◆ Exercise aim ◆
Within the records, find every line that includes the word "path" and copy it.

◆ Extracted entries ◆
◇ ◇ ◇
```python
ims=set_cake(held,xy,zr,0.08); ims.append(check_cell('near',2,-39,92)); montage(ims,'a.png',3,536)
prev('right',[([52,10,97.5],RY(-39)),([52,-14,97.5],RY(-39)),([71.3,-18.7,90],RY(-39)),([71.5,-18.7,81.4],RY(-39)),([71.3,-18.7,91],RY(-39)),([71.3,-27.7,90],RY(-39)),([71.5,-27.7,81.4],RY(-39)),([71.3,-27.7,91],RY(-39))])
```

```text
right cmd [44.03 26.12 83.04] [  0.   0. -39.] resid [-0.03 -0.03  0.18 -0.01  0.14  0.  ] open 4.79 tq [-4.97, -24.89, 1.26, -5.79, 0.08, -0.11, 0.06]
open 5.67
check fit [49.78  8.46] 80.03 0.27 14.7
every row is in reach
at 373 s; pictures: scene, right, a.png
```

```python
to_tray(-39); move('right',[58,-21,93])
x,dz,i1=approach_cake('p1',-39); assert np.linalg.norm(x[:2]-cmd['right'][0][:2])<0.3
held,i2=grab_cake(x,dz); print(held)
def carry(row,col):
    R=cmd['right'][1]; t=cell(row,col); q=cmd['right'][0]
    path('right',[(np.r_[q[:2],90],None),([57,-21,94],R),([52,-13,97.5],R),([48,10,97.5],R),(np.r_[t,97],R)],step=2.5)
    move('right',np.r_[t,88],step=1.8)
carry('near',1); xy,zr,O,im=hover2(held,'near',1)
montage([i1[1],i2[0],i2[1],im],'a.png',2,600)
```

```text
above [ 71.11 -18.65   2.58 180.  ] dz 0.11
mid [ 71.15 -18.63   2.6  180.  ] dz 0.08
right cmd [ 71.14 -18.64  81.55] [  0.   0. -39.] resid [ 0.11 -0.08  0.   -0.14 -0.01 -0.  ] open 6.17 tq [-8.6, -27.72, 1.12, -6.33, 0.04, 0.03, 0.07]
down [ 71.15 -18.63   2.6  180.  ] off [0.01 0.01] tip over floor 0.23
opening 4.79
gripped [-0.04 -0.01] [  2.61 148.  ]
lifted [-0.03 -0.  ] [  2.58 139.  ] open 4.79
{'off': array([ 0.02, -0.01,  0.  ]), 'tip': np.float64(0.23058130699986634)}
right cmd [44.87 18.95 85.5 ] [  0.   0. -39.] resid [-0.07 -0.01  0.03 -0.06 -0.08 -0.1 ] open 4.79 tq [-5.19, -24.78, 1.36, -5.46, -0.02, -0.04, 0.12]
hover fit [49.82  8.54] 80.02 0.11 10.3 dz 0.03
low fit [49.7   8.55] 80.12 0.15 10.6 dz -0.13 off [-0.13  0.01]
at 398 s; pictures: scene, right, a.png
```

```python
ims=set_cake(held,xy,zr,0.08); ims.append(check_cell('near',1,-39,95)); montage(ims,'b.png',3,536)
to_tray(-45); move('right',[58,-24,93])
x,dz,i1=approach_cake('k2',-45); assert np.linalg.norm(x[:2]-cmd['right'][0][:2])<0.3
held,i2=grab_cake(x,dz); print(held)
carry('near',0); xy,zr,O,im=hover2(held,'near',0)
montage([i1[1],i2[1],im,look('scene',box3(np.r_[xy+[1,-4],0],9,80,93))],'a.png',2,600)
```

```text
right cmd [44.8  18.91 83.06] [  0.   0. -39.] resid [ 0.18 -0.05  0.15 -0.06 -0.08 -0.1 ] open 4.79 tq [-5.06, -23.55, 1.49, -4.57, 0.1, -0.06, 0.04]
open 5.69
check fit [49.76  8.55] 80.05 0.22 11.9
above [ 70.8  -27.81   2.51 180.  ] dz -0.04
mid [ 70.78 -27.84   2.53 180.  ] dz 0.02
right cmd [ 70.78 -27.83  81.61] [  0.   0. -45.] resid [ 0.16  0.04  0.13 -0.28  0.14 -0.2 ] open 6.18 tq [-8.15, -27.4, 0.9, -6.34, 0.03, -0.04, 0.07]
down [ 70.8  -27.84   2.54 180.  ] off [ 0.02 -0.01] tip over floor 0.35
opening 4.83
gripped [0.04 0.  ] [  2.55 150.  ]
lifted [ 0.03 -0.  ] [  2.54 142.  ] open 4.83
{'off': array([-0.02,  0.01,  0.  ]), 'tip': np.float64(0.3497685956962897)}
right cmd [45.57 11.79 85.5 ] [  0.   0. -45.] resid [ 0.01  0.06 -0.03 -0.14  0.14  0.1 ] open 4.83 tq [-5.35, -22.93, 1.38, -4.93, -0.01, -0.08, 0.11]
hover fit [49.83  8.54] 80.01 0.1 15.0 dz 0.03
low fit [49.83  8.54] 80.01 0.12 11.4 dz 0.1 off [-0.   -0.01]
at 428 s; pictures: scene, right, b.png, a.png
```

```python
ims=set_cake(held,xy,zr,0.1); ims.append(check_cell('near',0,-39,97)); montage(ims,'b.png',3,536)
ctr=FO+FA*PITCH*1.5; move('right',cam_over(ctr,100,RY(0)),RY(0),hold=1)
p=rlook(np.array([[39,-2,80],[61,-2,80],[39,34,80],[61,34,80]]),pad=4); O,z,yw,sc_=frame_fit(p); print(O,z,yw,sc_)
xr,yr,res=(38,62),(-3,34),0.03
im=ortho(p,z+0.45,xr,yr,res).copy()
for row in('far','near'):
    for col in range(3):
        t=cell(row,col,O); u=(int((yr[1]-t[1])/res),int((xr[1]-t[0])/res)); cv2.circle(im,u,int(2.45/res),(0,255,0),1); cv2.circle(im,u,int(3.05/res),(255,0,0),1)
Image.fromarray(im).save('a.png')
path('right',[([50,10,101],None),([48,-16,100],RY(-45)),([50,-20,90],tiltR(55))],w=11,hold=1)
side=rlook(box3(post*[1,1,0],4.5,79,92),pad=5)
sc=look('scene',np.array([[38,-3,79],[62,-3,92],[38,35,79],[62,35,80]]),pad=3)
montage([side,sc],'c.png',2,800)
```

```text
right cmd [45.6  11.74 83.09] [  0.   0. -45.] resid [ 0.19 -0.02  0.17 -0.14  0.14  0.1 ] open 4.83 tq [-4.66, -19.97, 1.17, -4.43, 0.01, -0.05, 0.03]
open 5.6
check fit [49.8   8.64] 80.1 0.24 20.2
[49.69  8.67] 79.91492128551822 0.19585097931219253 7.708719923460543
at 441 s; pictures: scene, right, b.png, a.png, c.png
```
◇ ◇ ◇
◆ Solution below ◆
    path('right',[(np.r_[q[:2],90],None),([57,-21,94],R),([52,-13,97.5],R),([48,10,97.5],R),(np.r_[t,97],R)],step=2.5)
path('right',[([50,10,101],None),([48,-16,100],RY(-45)),([50,-20,90],tiltR(55))],w=11,hold=1)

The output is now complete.